Initial solution estimation of one-step inverse isogeometric analysis for sheet metal forming with complex topologies

• Published in: Computer methods in applied mechanics and engineering Vol. 391; p. 114558
• Main Authors: Wang, Changsheng, Zhang, Xi, Zhang, Zhigong, Zhang, Xiangkui, Hu, Ping
• Format: Journal Article
• Language: English
• Published: Amsterdam Elsevier B.V 01.03.2022; Elsevier BV
• Subjects: Algorithms; Coordinate transformations; Coordination compounds; Finite element method; Initial solution estimation; Isogeometric analysis; Metal forming; Metal sheets; One-step inverse approach; Sheet metal forming; Stamping; Surface analysis (chemical); Topology; One-step inverse approach; Isogeometric analysis; Sheet metal forming; Initial solution estimation
• ISSN: 0045-7825
• DOI: 10.1016/j.cma.2021.114558

The one-step inverse isogeometric analysis method has been successfully applied in sheet metal forming with simple geometries. Generally, actual stamping parts frequently contain numerous trimmed NURBS-based CAD surfaces. The key step in sheet metal forming is to unfold the undevelopable CAD model onto a planar domain and obtain a good initial solution. In this study, we estimate the initial solution of stamping parts with complex topologies using an energy-based algorithm. The trimmed surface analysis technique and Nitsche’s method are adopted for trimmed and multi-patch isogeometric analysis. A new coordinate transformation system is used to avoid special treatment for negative angle and vertical wall problems, which are common in metal sheet forming.

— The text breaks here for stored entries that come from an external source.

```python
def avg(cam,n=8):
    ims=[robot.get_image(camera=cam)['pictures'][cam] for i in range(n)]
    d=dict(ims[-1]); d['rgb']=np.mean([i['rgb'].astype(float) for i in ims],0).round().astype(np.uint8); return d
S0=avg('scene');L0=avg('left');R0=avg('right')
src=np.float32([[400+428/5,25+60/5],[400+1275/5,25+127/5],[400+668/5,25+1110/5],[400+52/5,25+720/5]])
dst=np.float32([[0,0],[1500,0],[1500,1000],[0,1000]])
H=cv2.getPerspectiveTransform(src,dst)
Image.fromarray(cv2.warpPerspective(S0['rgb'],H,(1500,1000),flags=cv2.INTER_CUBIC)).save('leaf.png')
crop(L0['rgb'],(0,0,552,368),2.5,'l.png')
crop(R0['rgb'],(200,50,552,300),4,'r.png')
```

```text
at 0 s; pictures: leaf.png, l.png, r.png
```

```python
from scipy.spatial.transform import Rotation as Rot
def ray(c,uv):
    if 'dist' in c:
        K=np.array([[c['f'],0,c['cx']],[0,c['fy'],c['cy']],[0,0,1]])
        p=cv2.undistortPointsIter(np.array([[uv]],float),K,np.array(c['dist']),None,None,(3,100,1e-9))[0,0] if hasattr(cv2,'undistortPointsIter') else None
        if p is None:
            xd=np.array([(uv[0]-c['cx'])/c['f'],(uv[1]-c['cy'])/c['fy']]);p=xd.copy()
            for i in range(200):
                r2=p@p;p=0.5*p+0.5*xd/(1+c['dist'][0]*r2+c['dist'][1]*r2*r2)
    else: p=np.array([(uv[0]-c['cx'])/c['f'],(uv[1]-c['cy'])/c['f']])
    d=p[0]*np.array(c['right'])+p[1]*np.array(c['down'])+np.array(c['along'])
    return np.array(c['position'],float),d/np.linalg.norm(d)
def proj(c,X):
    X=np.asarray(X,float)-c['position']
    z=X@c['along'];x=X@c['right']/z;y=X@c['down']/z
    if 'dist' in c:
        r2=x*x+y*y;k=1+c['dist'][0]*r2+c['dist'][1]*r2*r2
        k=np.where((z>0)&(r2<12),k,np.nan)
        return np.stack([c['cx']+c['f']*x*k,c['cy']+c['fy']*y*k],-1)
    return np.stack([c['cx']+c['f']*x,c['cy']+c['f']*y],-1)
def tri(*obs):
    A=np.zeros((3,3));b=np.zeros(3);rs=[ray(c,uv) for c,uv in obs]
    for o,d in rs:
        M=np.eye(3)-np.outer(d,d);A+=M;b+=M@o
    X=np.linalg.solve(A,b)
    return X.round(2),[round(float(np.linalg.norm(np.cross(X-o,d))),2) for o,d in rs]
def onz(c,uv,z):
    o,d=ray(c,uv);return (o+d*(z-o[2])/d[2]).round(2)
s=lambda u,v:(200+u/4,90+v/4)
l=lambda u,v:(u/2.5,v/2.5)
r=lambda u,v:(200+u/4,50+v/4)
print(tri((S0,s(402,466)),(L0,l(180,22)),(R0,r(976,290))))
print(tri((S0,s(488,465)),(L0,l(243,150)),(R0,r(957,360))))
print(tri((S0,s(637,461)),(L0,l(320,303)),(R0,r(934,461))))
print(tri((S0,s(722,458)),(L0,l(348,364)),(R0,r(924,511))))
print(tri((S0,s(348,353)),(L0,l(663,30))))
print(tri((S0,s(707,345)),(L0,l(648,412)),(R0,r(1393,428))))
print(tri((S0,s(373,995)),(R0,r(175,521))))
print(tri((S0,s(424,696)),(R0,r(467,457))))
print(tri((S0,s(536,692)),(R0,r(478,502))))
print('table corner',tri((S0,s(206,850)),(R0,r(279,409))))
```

We demonstrate our algorithm with three examples and compare the results with one-step inverse isogeometric analysis of simple geometry or the traditional finite element method. These examples illustrate the performance of the new method and its applicability for the integration of design and analysis in sheet metal forming with complex topologies. •The initial solution is estimated for stamping parts with complex topologies.•The trimmed surface analysis technique and Nitsche’s method are adopted for the stiffness matrix.•The quaternion method is used to avoid special treatment for negative angle and vertical wall issues.